Seguros / telecomunicações
Redesign de um data warehouse com base em Data Vault, com camada de análise dimensional construída sobre ele como fundamento para relatórios consistentes em toda a empresa.
Controladoria / finanças / RH
Elaboração de definições de métricas de negócio diretamente com as unidades funcionais e tradução em medidas DAX consistentes, relatórios e dashboards para Controladoria, Finanças e RH.
Perguntas frequentes sobre arquitetura de BI
Você trabalha com Power BI ou com SSAS Tabular?
Com ambos. Os dois utilizam o mesmo motor VertiPaq e o DAX. Para modelos grandes, de uso corporativo, com governança rigorosa, frequentemente opto por modelos Tabular centrais; para cenários ágeis, por datasets certificados do Power BI — muitas vezes em combinação.
Por que o esquema estrela é tão importante?
Porque o motor VertiPaq trabalha com ele de forma mais eficiente e porque mantém a modelagem compreensível. Um esquema estrela limpo é a base para performance e para métricas consistentes.
Como você garante que cada usuário veja apenas os dados permitidos?

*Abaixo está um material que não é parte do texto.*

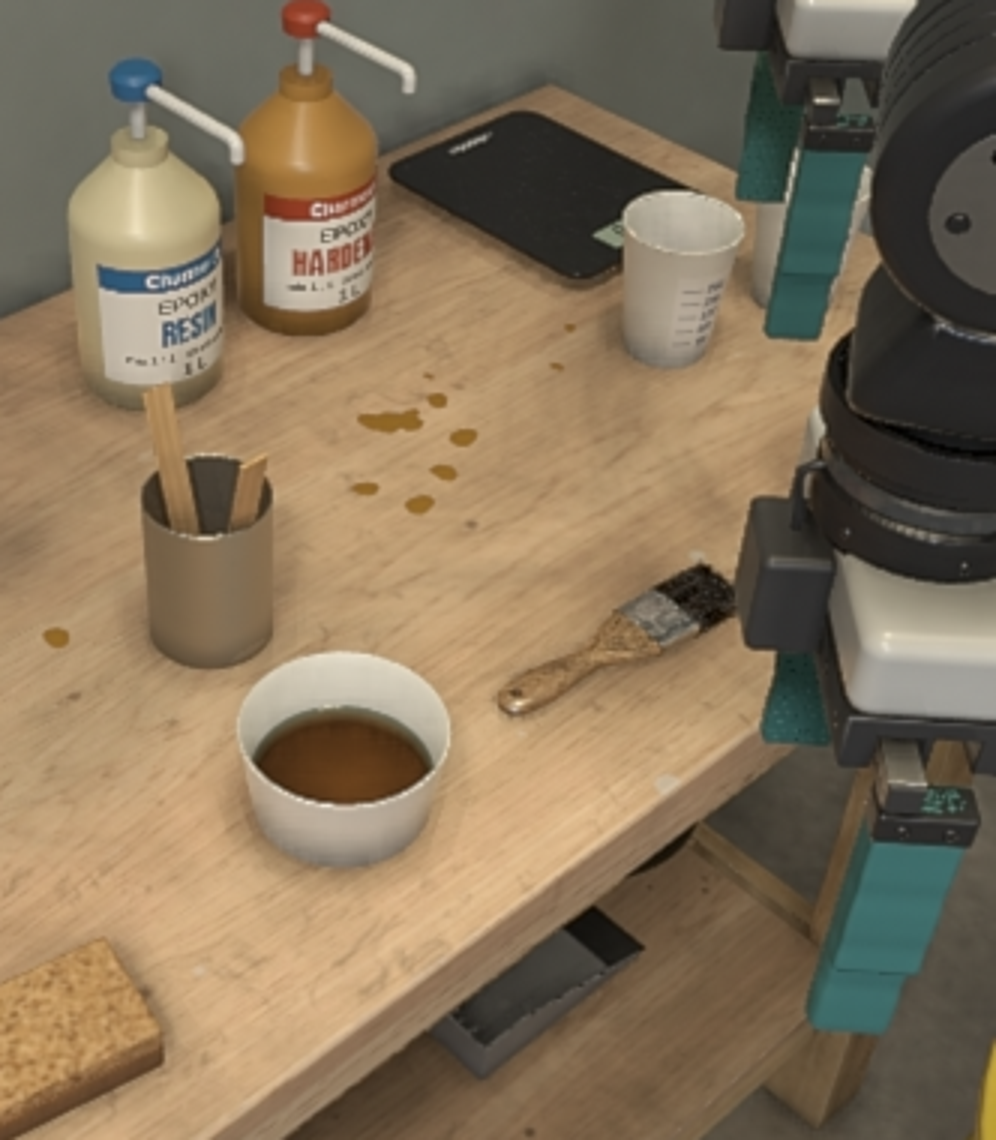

Por meio de segurança em nível de linha, geralmente dinâmica via tabela de permissões e USERPRINCIPALNAME(). A segurança é aplicada no modelo, não via filtros manuais em relatórios, e testada minuciosamente com diferentes contextos de usuário.
Meu relatório do Power BI está lento — qual é a causa?
Geralmente na modelagem ou em DAX ineficiente, raramente no volume puro de dados. Com o Performance Analyzer e o DAX Studio, encontro a causa e otimizo de forma direcionada — frequentemente via redução de cardinalidade, esquema estrela limpo ou tabelas de agregação.
É possível habilitar self-service de BI sem arriscar crescimento desordenado?
Sim. Por meio de uma camada semântica central e certificada e de regras claras de governança. As áreas de negócio constroem seus próprios relatórios sobre um modelo de dados verificado e seguro — o que combina flexibilidade com consistência.
Em quais idiomas podemos trabalhar?
Em português, alemão e inglês — em todos de forma fluente, inclusive em discussões técnicas e de negócio.